Automatic fragmentation and parallel requests for up to 6x faster download speeds. Watch videos without interruptions by predownloading the video in the background.

Looks like it mostly just buffers the video more aggressively. If you have a good Internet connection it won't do anything useful other than peg the server's connection downloading the entire video file at gigabit speeds and make it worse for other viewers.

I would worry about getting rate-limited then, I've seen some content servers just be very picky about making too many requests (through jumping in the video too far too often).

"You're trying to be efficient and you use a computer too well, you must be a bot! You're banned."

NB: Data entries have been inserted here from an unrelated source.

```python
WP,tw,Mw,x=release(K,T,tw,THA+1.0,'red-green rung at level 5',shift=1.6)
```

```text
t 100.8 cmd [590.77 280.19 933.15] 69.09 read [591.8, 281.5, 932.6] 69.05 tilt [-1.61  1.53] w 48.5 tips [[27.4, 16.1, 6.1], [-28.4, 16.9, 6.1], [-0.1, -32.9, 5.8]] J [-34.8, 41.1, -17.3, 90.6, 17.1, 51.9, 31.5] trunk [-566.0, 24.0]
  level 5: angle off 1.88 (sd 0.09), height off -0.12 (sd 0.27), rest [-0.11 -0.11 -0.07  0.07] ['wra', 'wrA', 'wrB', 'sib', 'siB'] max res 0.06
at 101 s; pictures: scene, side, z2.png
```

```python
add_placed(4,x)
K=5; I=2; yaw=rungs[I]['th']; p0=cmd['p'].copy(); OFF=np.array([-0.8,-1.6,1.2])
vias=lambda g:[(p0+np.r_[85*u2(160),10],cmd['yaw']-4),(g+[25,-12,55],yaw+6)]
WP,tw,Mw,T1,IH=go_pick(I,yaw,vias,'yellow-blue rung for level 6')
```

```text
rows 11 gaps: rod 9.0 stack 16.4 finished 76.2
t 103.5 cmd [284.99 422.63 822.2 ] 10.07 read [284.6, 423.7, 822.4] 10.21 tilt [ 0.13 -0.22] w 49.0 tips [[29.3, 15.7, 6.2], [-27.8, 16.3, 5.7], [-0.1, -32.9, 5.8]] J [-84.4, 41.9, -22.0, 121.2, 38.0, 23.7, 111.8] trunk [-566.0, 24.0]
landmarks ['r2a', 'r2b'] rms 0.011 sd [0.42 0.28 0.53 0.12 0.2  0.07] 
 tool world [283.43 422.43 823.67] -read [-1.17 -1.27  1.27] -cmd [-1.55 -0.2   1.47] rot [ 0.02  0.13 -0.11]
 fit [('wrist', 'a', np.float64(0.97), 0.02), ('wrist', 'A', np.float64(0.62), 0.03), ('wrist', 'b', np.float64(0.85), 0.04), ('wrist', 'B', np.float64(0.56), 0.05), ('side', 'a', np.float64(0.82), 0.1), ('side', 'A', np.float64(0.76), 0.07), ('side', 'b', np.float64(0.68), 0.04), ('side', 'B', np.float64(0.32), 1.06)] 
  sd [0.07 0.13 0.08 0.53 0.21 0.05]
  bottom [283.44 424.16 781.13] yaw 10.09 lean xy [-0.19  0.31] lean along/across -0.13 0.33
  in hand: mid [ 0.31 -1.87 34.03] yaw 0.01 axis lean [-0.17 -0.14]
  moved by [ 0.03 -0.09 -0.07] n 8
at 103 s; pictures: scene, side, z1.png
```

My experience every time I try to use most ecommerce sites like amazon

It's more that abnormal traffic gets flagged, and you end up getting limited

I get that its abnormal for me to open twenty tabs for a bunch of products and a bunch of different queries simultaneously. That's just being good at computers, and it should be encouraged.

Don't ban people who are abnormal. Machine learning anomaly detection is making the internet unusable.

If you have good internet it could make it significantly better

Tcp transfers are limited by the product of window size and latency, if I am in Australia with gigabit internet downloading from Europe then I could be limited at mere megabits with a single connection!

I've pulled multi gigabit between Australia and Europe back when I worked at PIA, over OpenVPN over TCP. You just need the appropriately sized buffers and window sizes.

You need extra large buffers because you need to hold on to the packet until acknowledgement in case you need to retransmit it. At gigabit+ with some 300ms to deal with, it can be like some hundreds MB of packets, on top of the regular queue.

But fair enough, that will workaround the issue.

Bingo, that's the core issue. Big fat windows decrease operating efficiency at large scale and if most clients are nearbyish it's unnecessary.

I've noticed PIA do a good job, maybe that's your work at play!

Nope. Everything has been replaced by Kape's infrastructure, from what I've heard. I worked there 2016-2019, so 5 years ago already.

They did do an alright job with the app though vs what we had to deal with back then. I ran those kinds of speed tests between regions over OpenVPN in part to disprove speed complaints which, Windows + OpenVPN + TCP on Windows 7, yeah the speeds weren't amazing but nothing I could do about that.

It was kind of funny in retrospect though, everyone online was like PIA is faster, no AirVPN is faster, no ExpressVPN and flame wars of which one had the worst speeds. I measured it, it was all the fucking speed/latency curve on the client's side 😂

Hahahaha classic. I'm on wireguard so I think it's all UDP now? I imagine the same tuning as OpenVPN UDP?

I'll have to try it out for youtube, I'm on gigabit internet (and hardwired), but youtube will often stall out when trying to buffer part way through videos and take quite awhile to figure itself out.

Just having the video player be the same across all sites is a win, I don't even need the multi-threading or pre-cache entire video to love this.